Zubairi menilai  bahwa penerima atau pihak yang menolak divaksin ini bisa berpotensi menimbulkan masalah baru pada penanggulangan penanganan covid-19 di Indonesia. Karena dikatakan dia dengan meyakini jika mereka yang menolak vaksin ini disebabkan kurangnya pemahaman mengenai pentingnya vaksin di tengah pandemi.

“Pemerintah harus mencari cara efektif untuk mengedukasi masyarakat terkait pentingnya vaksin.Saya lebih cenderung beri edukasi yang lebih baik dan benar oleh orang yang berwenang dan dihormati oleh yang bersangkutan,” katanya.

Untuk diketahui informasi yang dihimpun FOKUSJabar, Badan Pengawas Obat dan Makanan (BPOM) resmi menerbitkan izin penggunaan darurat (emergency use authorization/EUA) vaksin virus Covid-19.

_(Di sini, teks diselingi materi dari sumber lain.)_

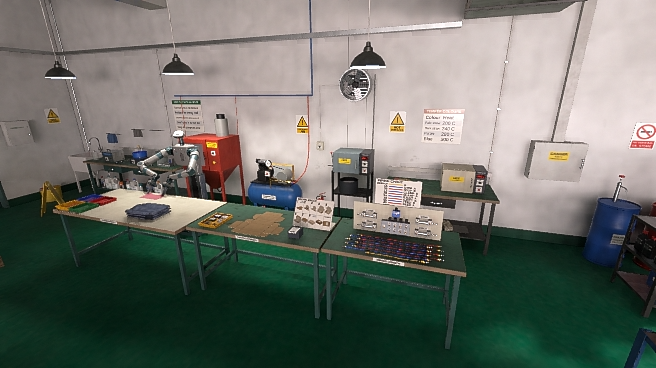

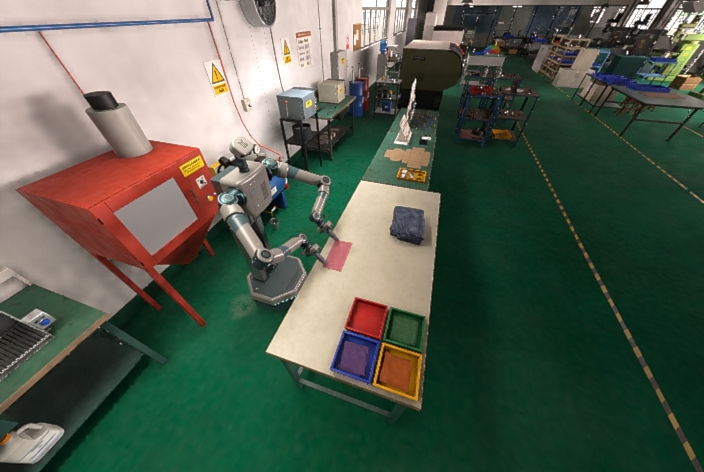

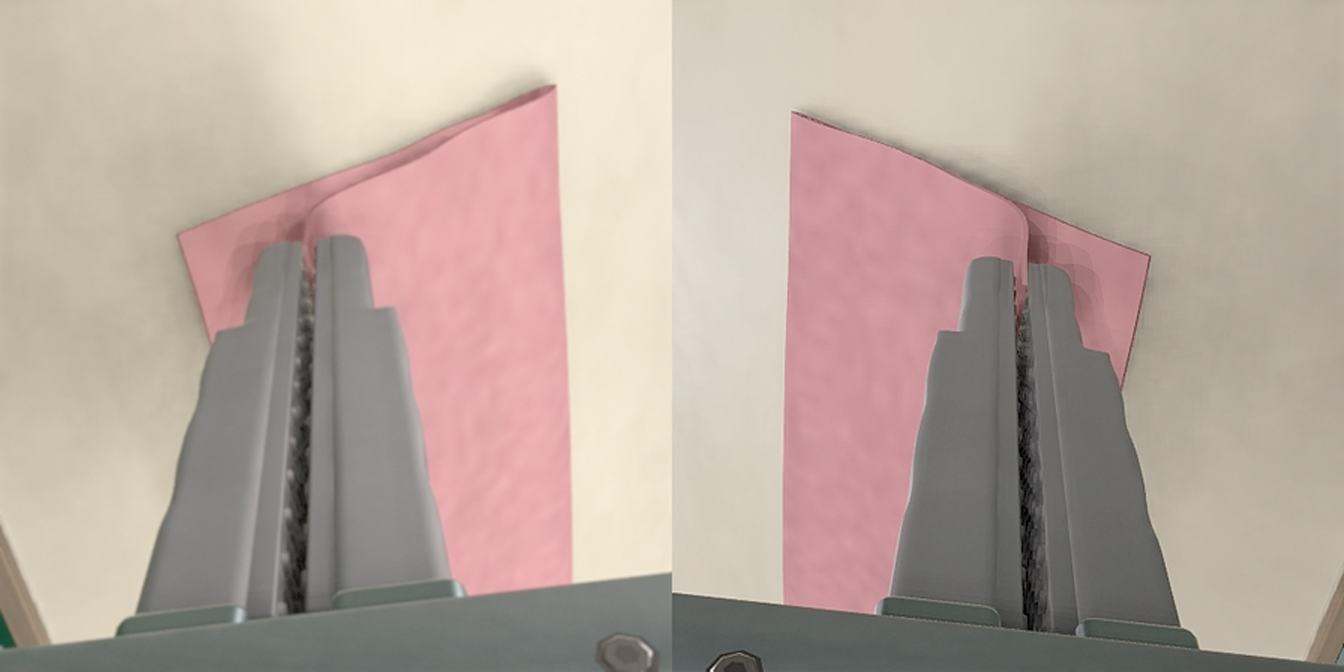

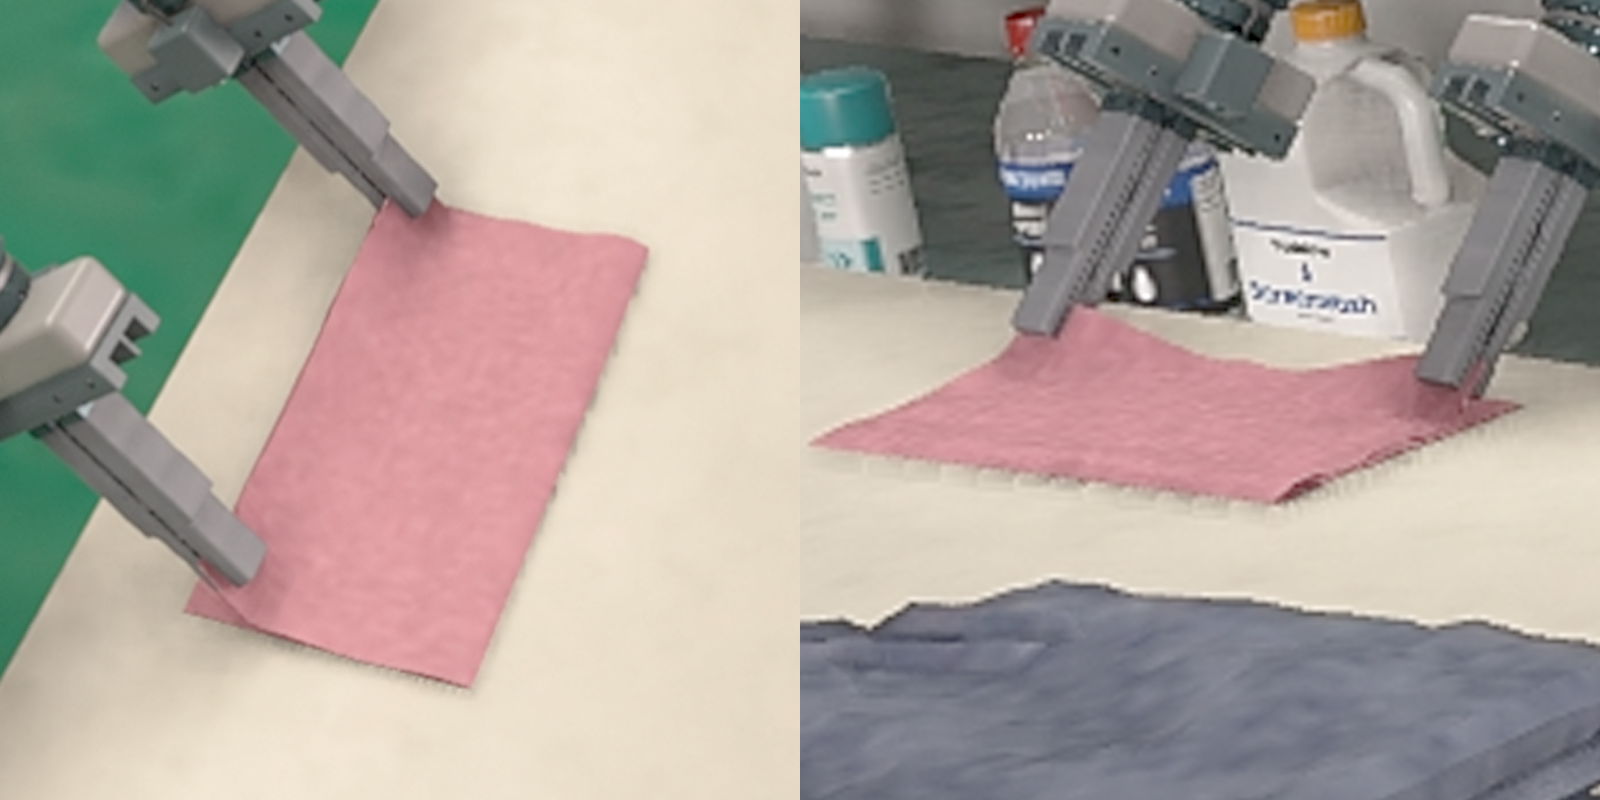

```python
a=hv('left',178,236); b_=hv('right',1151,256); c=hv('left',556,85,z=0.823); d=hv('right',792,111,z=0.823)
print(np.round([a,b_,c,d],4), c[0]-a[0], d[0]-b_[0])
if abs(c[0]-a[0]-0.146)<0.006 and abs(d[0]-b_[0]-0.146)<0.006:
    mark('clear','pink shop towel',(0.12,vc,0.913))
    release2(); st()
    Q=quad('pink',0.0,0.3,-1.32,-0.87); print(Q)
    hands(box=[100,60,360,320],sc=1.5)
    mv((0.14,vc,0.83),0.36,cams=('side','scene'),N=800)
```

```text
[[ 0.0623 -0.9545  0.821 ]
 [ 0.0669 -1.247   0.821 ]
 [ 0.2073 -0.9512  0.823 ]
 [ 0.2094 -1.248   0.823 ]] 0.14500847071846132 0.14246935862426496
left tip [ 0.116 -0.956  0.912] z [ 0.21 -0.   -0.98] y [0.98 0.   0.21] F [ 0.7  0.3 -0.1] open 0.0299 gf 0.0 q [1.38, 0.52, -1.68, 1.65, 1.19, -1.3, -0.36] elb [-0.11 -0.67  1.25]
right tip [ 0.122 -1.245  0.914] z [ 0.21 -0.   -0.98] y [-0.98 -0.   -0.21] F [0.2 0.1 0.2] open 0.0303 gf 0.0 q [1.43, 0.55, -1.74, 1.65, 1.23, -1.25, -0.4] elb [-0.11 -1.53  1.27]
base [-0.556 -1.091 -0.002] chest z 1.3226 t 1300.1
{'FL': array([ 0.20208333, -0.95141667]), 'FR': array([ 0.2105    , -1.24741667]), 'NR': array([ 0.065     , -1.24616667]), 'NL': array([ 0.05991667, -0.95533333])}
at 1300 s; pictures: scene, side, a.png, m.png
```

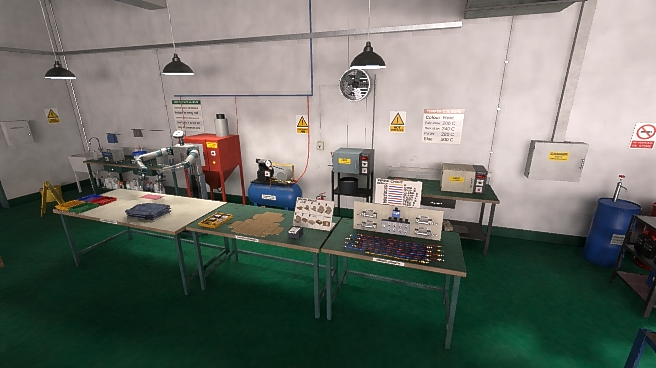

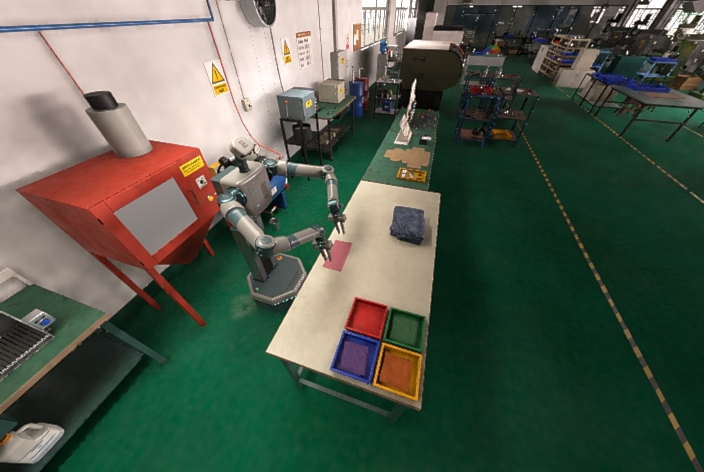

Kepala BPOM Penny Lukito merilis hasil evaluasi dari laporan uji klinis sementara atau interim tahap III Vaksin Sinovac sebesar 65,3 persen.

Angka tersebut sudah sesuai dengan standar atau ambang batas efikasi yang ditetapkan Organisasi Kesehatan Dunia (WHO) yakni minimal 50 persen. Dengan demikian, berdasarkan evaluasi tersebut, BPOM kemudian mengeluarkan izin penggunaan darurat vaksin covid-19 produksi Sinovac di Indonesia.

Menindaklanjuti rekomendasi BPOM, Majelis Ulama Indonesia (MUI) resmi menetapkan fatwa halal untuk vaksin Sinovac. Vaksin tersebut kini boleh digunakan oleh umat Islam.

“Memutuskan, menetapkan fatwa ketentuan hukumnya vaksin Covid-19 produksi Sinovac Life Sciences China dan Bio Farma hukumnya suci dan halal,” kata Ketua MUI Bidang Fatwa Asrorun Niam dalam jumpa pers di Jakarta, Senin (11/1).